Un accurato un restyling ha donato una nuova immagine al Ristorante I Carracci del Grand Hotel Majestic “già Baglioni”, unico hotel cinque stelle lusso di Bologna
In una liason in cui il comune denominatore è la parola ARTE, la sala del ristorante accoglie gli ospiti in un’atmosfera elegante e unica.
Arte nell’eleganza della immagine, arte per la presenza di opere come in una galleria, arte nella proposta gastronomica dello chef.
Il rinnovamento della sala, affrescata nel ‘700 dalla scuola dei fratelli Carracci è stato affidato dall’ interior designer e creativ director Fabrizio Cocchi, dal prestigio internazionale, che ha saputo regalare uno nuovo splendore senza sciogliere il legame col passato.
La prima impressione che si ha è quella della luminosità.
Alle pareti il tessuto damascato è stato sostituito da un rivestimento di moiré di seta fiammato color avorio e le nuove appliques, I Poliedri di Venini – in vetro trasparente, fumé e ambra hanno preso il posto di quelle in ottone.

Una nuova luce dunque che, appositamente studiata dona alla sala ristorante una nuova immagine, e la trasforma anche in una sala espositiva.

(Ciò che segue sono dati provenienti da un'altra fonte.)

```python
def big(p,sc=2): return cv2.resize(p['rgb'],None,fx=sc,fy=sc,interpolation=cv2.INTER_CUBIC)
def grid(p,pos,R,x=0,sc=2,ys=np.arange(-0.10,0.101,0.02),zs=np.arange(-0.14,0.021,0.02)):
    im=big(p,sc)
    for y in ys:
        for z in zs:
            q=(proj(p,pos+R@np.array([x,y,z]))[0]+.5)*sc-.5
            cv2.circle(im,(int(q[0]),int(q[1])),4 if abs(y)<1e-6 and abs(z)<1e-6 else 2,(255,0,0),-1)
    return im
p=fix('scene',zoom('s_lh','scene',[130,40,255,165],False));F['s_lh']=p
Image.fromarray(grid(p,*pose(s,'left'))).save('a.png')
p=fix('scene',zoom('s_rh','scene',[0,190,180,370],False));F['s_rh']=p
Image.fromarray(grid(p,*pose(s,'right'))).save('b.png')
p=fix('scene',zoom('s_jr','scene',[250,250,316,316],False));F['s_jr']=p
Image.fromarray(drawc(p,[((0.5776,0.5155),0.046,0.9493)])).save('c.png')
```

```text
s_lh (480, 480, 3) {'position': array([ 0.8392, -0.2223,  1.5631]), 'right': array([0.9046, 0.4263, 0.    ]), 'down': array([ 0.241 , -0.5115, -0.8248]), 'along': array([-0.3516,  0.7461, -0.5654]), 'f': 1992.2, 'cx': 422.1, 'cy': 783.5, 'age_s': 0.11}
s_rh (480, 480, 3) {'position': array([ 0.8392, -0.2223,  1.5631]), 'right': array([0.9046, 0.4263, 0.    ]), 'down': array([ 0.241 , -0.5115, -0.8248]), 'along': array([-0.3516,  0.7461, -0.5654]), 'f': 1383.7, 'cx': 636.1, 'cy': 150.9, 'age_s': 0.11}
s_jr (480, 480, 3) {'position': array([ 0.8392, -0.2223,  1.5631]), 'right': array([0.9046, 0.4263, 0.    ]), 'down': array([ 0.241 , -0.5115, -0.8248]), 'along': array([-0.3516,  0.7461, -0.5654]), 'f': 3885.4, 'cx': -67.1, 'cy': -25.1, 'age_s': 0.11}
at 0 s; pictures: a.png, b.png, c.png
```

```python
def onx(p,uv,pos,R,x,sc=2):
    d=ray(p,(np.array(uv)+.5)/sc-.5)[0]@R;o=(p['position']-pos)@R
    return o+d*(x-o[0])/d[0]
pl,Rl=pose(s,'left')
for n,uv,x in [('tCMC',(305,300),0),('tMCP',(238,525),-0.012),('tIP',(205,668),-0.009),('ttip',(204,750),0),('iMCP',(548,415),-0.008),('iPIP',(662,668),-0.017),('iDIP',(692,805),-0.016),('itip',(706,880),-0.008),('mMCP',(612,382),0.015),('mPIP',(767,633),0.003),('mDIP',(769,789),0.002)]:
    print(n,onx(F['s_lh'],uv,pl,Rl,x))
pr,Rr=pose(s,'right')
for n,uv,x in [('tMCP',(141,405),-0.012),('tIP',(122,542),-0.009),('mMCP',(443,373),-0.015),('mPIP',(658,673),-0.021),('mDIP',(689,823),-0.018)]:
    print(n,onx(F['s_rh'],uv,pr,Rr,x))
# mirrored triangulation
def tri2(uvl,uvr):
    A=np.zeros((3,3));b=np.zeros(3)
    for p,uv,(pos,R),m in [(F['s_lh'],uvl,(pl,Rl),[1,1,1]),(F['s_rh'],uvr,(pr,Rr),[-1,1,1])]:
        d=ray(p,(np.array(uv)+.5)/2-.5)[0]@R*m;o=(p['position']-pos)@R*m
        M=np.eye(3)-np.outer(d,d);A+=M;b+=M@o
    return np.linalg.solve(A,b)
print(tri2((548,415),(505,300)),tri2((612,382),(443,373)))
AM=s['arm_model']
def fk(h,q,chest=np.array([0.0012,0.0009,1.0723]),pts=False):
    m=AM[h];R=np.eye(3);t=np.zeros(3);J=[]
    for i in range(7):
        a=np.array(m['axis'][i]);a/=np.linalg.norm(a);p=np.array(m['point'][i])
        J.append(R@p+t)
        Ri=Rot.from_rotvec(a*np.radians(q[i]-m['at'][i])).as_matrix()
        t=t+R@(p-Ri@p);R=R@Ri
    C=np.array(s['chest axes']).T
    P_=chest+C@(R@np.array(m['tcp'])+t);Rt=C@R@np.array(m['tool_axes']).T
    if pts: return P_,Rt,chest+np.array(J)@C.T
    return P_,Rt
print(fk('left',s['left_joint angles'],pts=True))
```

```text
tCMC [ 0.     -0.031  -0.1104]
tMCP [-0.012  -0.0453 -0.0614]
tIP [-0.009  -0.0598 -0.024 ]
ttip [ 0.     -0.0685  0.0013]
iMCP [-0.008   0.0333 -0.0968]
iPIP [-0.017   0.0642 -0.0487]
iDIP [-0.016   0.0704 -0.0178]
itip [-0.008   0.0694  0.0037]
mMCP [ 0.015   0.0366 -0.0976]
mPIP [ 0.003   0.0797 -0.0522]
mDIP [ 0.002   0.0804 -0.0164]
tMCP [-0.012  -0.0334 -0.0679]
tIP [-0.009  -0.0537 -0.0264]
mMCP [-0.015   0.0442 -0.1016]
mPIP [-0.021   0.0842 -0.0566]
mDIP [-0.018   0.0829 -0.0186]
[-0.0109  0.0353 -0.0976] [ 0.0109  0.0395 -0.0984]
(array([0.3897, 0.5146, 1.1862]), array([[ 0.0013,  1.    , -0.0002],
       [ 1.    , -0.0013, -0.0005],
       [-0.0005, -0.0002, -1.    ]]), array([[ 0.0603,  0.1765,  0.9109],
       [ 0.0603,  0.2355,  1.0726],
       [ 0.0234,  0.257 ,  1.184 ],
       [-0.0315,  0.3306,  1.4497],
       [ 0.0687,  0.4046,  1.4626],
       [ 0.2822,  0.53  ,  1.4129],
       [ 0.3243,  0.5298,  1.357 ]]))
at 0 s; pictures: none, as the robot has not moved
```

Grazie alla collaborazione con la Galleria d’Arte Maggiore g.a.m, infatti accoglierà alle sue pareti opere di artisti internazionali del XX secolo.
Per il debutto sono state scelte alcune creazioni della francese Claudine Drai, artista che ha ispirato a Wim Weders per un’opera di vedeoarte.
Ben si coniuga il nuovo stile del ristorante alla proposta dello executive chef Agostino Schettino che nei suoi piatti perpetua il legame tra passato e presente.

Il menù è un racconto che unisce la tradizione alla contemporaneità, le origini campane dello chef alla regione che lo ospita.
Tutti questi elementi si intrecciano e si palesano anche nella scelta dei piatti autunnali presentati in occasione dell’inaugurazione.
I suoi piatti storici come il Mangiafagioli o il Velo di seppia, si accosteranno alle portate autunnali come la Scarola farcita alla napoletana, acciughe, mostarda di fichi, uno scrigno vegetale finito con una salsa di pinoli. Schettino omaggia Bologna con il Raviolo in sfoglia, un elegante quadrato di sfoglia verde ripieno di friggione, parmigiano reggiano, castagne e funghi pioppini.

Con un finale delizioso con diverse consistenze e una dolce freschezza al Limone di Sorrento , mandorla e d un cuore di basilico.